When you create an iteration, it can be a geometric iteration (based on independent points), a numeric iteration (based on parameters), or a combination of the two. Here’s an example of using a numeric iteration to create a Fibonacci sequence.
To define a Sketchpad iteration, create the preimage and then specify how its defining points or parameters should be mapped to produce the first iteration image. Sketchpad handles the iteration from there.
For instance, here are the preimage and the first three images for a Fibonacci sequence iteration. The first image repeats the preimage calculation, but instead of a and b uses the values of b and a + b from the previous step. 

Here’s the map that shows how to go from one step of the iteration to the next. It indicates that each new image will be created by starting with the values of b and a + b from the previous step. 
ab ba + b 
Follow the steps below to construct this iterated Fibonacci sequence.

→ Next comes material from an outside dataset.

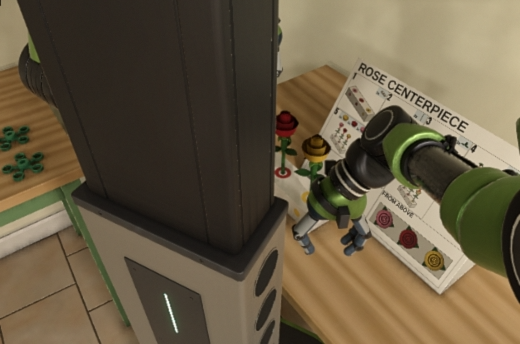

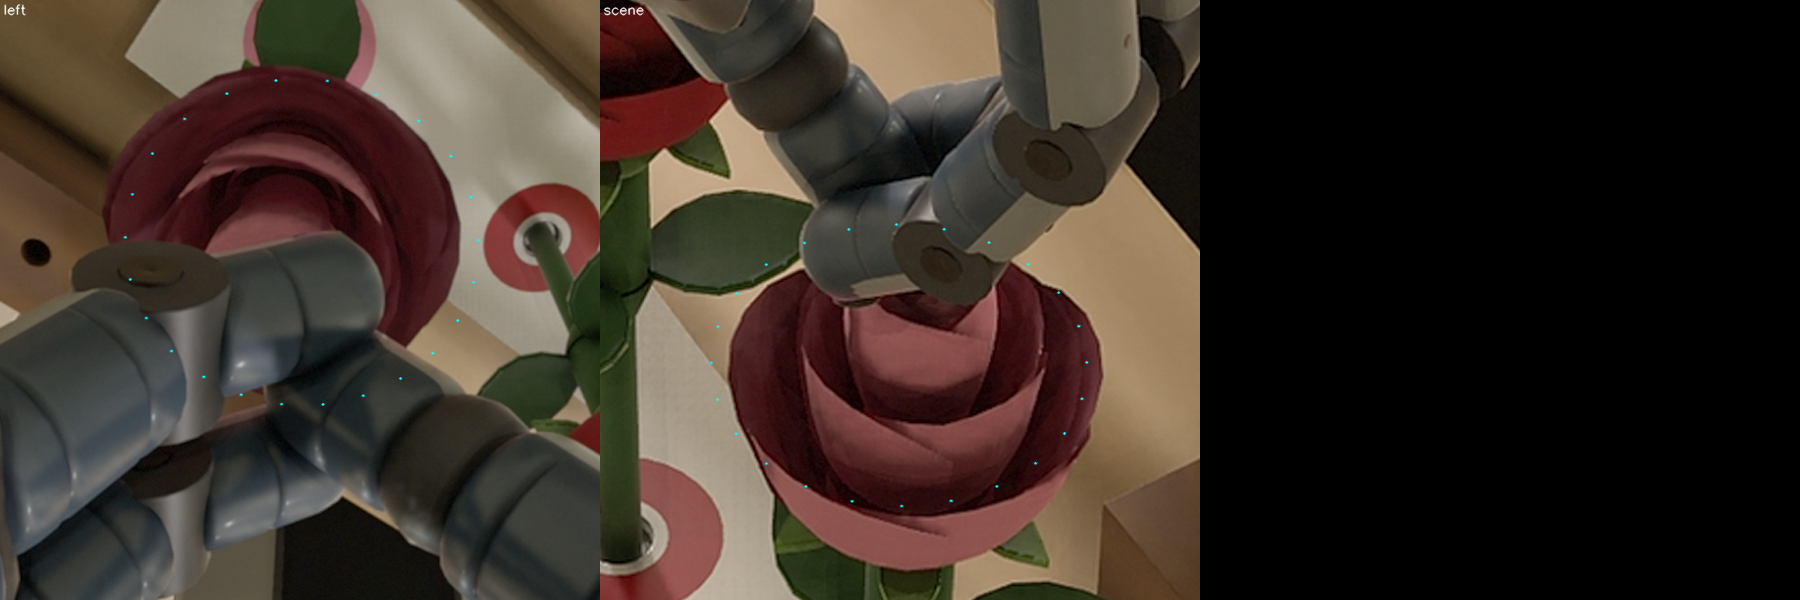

1.Construct the preimage by creating new parameters a and b. Choose Number  Calculate to compute a + b. 2.Select the parameters a and b that define the preimage. 3.Choose Transform  Iterate. The Iterate dialog box appears with the left column filled in with the starting parameters from the preimage. You may need to drag the dialog box out of the way so that you can see your parameters and calculation. 

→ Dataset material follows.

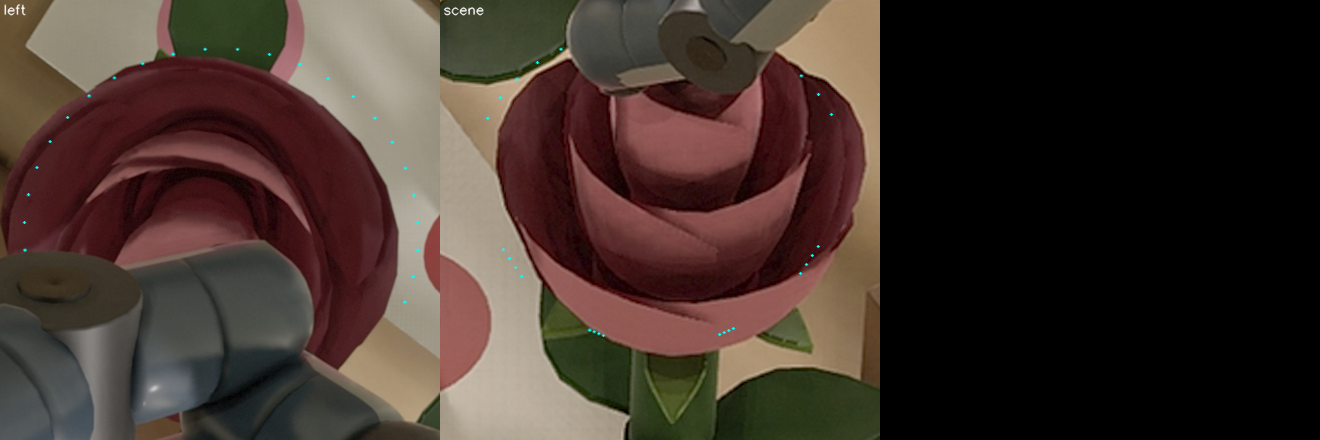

4.Click parameter b in the sketch to fill in the top box of the right column. This specifies that parameter b should play the same role in the first image that parameter a played in the preimage. 

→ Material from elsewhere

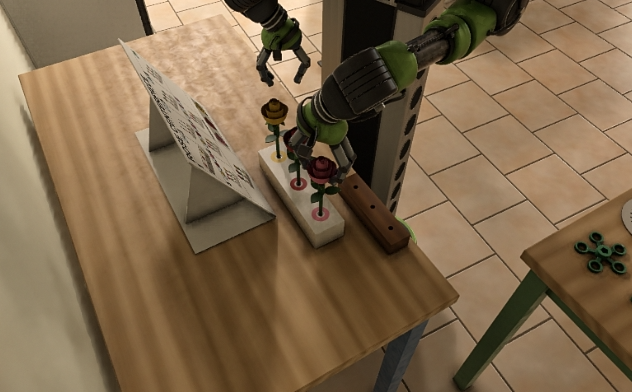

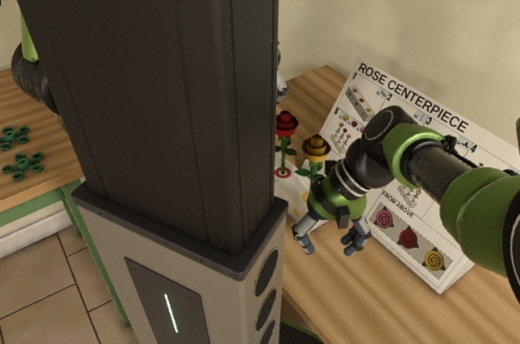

5.Similarly click a + b in the sketch to complete the iteration map. This specifies that the result of a + b should play the same role in the first image that parameter b played in the preimage. 

6.After you complete the entire map, click the Iterate button to confirm the iteration rule. Sketchpad shows the result of this iteration as a table containing the results of a + b for each step of the iteration. 
Sketchpad produces an iterated image object for each object affected by your mapping. In this example the preimage has only a single object (the calculation a + b) that depends on the parameters, so the result is a single iterated image object: the table showing the value of the calculation.
If the preimage contained other numeric or geometric objects that depended on the parameters, the iteration would generate an iterated image object for each such object.
Sketchpad normally displays iterations to a depth of three, showing the first, second, and third iteration image. Use Iteration Properties to change the depth of the iteration in order to show more or fewer iteration images, or select any of the iterated image objects (the table in this example) and press + or – on the keyboard.
You can also use a numeric value (a parameter or a calculation) to control the depth of an iteration. After selecting the seed points and/or values, select one additional parameter or calculation, and then hold Shift and choose Transform  Iterate to Depth. (Notice the change in the command name.) The whole number part of the value you selected last will define the number of iterations. (When you choose Iterate, the minimum depth is one; when you choose Iterate to Depth, the minimum depth is zero.)